A partir de ahí, el puerto ha seguido expandiéndose con terminales de usos múltiples y el desarrollo de infraestructura energética de gran calado, incluyendo proyectos de licuefacción de gas y el reciente impulso del Polo de Desarrollo Económico para el Bienestar, bajo el esquema nacional «Plan México», proyectando la creación de decenas de miles de empleos y un fortalecimiento económico del municipio y de la zona sur de Tamaulipas.

El verdadero cambio físico del municipio ocurrió en su tejido urbano. Al agotarse las reservas territoriales de Tampico y Ciudad Madero a finales de los 90, Altamira se convirtió en la válvula de escape de la zona metropolitana.

Áreas que en 1997 eran ejidos o campos agrícolas, zonas aledañas a la Laguna de la Puerta, la zona centro y la carretera Tampico-Mante, fueron absorbidas por desarrollos habitacionales masivos de interés social y medio.

Para finales de los años 90, Altamira apenas superaba los 100,000 habitantes, pero en el transcurso de los censos modernos, la población rebasó los 260,000 habitantes, transformando ejidos enteros en sectores urbanos densamente poblados.

El acelerado ritmo entre 1997 y la actualidad trajo consigo una transformación profunda de su fisonomía, pero también importantes desafíos. Se modernizaron accesos clave como la Avenida de la Industria, el Boulevard de los Ríos y el Libramiento Américo Villarreal Guerra, para soportar tanto el flujo del transporte de carga pesada como el traslado diario de miles de trabajadores hacia Tampico y Madero.

Altamira , entonces, pasó de depender comercialmente de Tampico, a albergar sus propias zonas de servicios, autoservicios, cines y plazas comerciales, lo que en los últimos años, gobernado Altamira por el alcalde, Dr. Armando Maertínez Manríquez, se ha fortalecido, a grado tal de poder afirmar que durante la gestión morenista en Altamira, el municipio se transformó.
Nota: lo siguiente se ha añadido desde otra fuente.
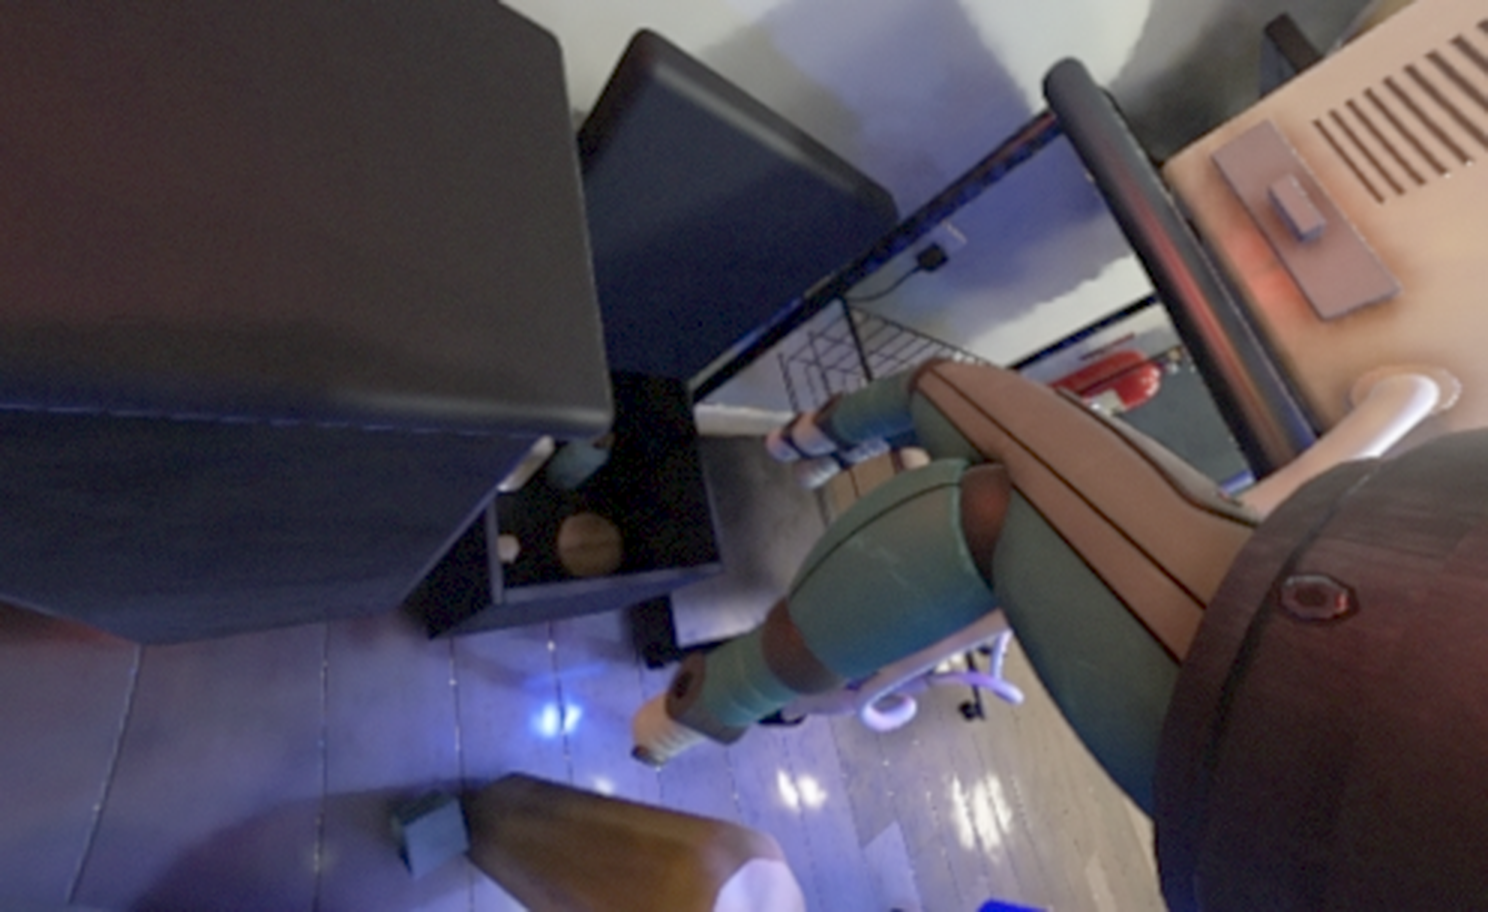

Asimismo, la velocidad de la construcción de vivienda superó por momentos la capacidad del municipio para dotar de agua potable, pavimentación y drenaje a las colonias de la periferia, lo que al paso de la presente administración se ha venido solucionando.

Adicionalmente, el crecimiento ejerció una fuerte presión ambiental sobre su sistema lagunario, como la del Champayán y las zonas periurbanas, un tema prioritario en los planes de ordenamiento territorial recientes.
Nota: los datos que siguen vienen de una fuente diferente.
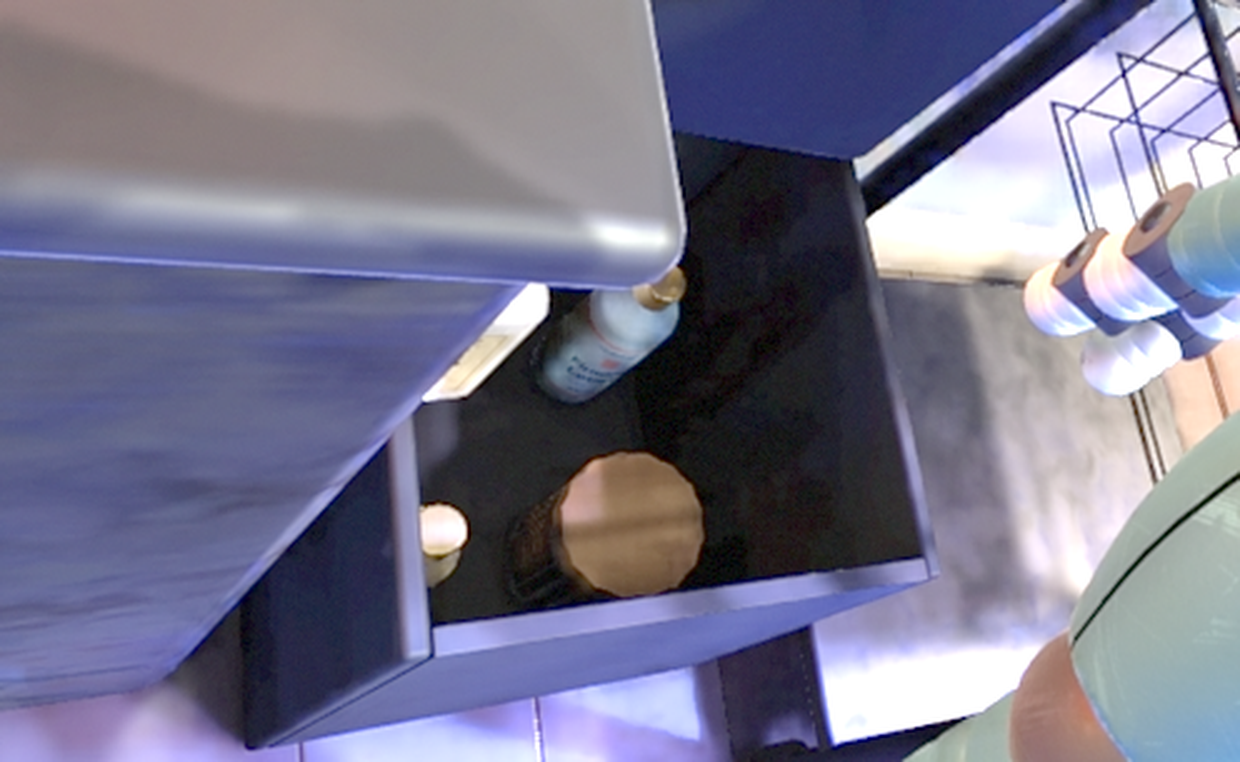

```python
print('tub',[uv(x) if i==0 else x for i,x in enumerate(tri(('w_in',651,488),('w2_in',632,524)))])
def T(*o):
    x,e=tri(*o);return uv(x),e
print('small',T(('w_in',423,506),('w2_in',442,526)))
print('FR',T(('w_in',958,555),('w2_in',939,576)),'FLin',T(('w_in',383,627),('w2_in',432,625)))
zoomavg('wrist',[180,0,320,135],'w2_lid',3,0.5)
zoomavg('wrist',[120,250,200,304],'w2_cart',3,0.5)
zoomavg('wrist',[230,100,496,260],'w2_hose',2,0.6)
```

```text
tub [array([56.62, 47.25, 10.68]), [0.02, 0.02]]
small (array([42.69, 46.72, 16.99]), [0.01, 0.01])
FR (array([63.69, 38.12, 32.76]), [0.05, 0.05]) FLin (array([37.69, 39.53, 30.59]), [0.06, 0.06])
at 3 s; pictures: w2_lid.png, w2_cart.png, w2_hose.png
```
Con este reconocimiento, Armando Martínez Manríquez consolida su posición como uno de los presidentes municipales con mayor aprobación ciudadana en Tamaulipas y a nivel nacional, respaldado por una administración enfocada en ofrecer resultados y mantener el desarrollo del municipio. Pero más allá, con Armando, Altamira ha logrado un fuerte impacto internacional, lo que fortalece, sin duda, la economía local.

Y un dato adicional: la Costa de Tamaulipas, Tampico y Altamira, y la región de la Huasteca, por su riqueza y posición geográfica y naútica, habrían sido un objetivo militar prioritario e inmediato, en los años 40’s del diglo pasado, por ser uno de los epicentros petroleros de México. Y por ello mismo, a finales de la Segunda Guerra Mundial, ya Altamira era un tesoro para el ejército de Adolf Hitler, dado que los alemanes necesitaban desesperadamente asegurar el petróleo de esa zona para mantener su maquinaria de guerra, por lo que un desembarco directo en Tampico, Altamira o zonas aledañas para capturar las refinerías y pozos, era una estrategia obligada.
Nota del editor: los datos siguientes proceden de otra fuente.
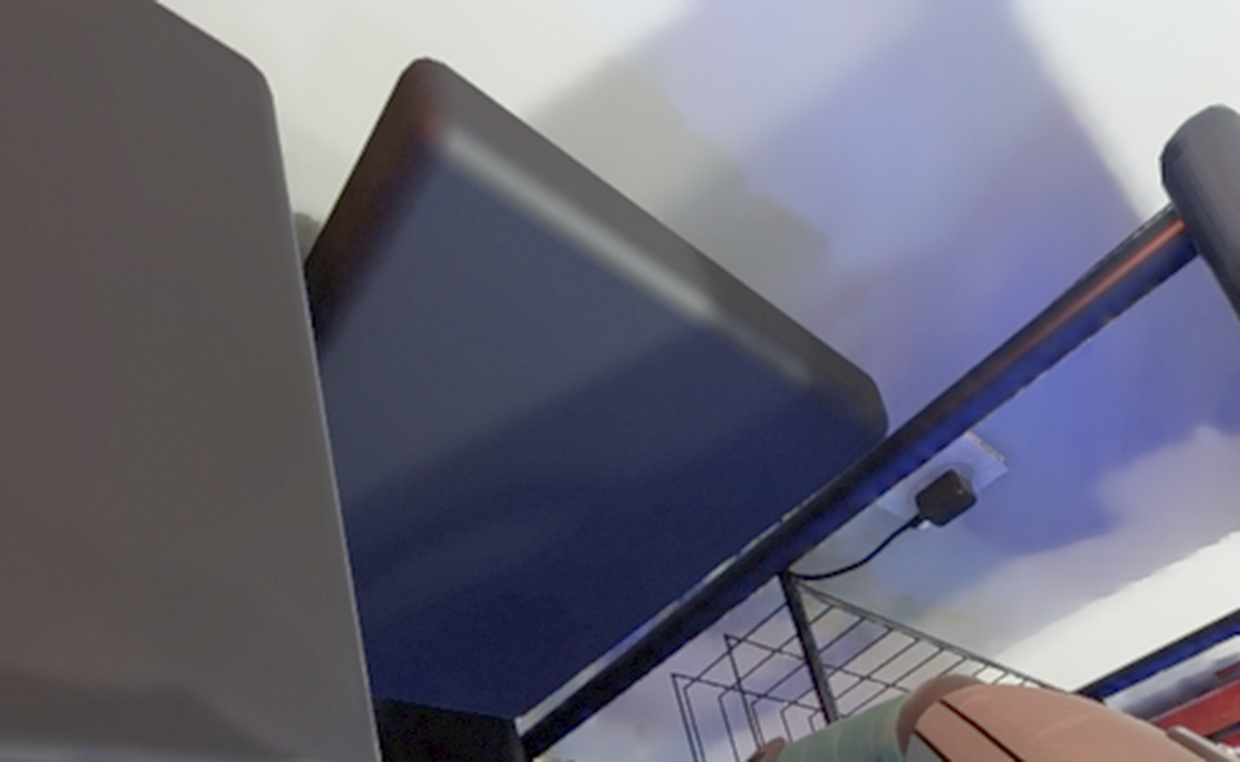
Dado el resultado final de la Guerra, este hecho ya no ocurrió, pero desde entonces, ya se tenía clara la importancia de la Zona Sur de Tamaulipas, pero principalmente de Altamira, lo que, no en esa forma claro, persiste hasta nuestros días.

PD. 1. Buen juego el de la Selección Mexicana de Fútbol, el de este domingo por la noche, jugaron muy bien, pero Inglaterra fue superior. Me parece que hay que reconocer el esfuerzo de la escuadra de Xavier Aguirre, y que la Federación Mexicana de Fútbol haga lo suyo, al realizar un análisis objetivo y puntual, de las cosas que se deben mejorar para la próxima competencia del mundo. Pero que en el encuentro de anoche hubo corazón, de ello ni duda cabe.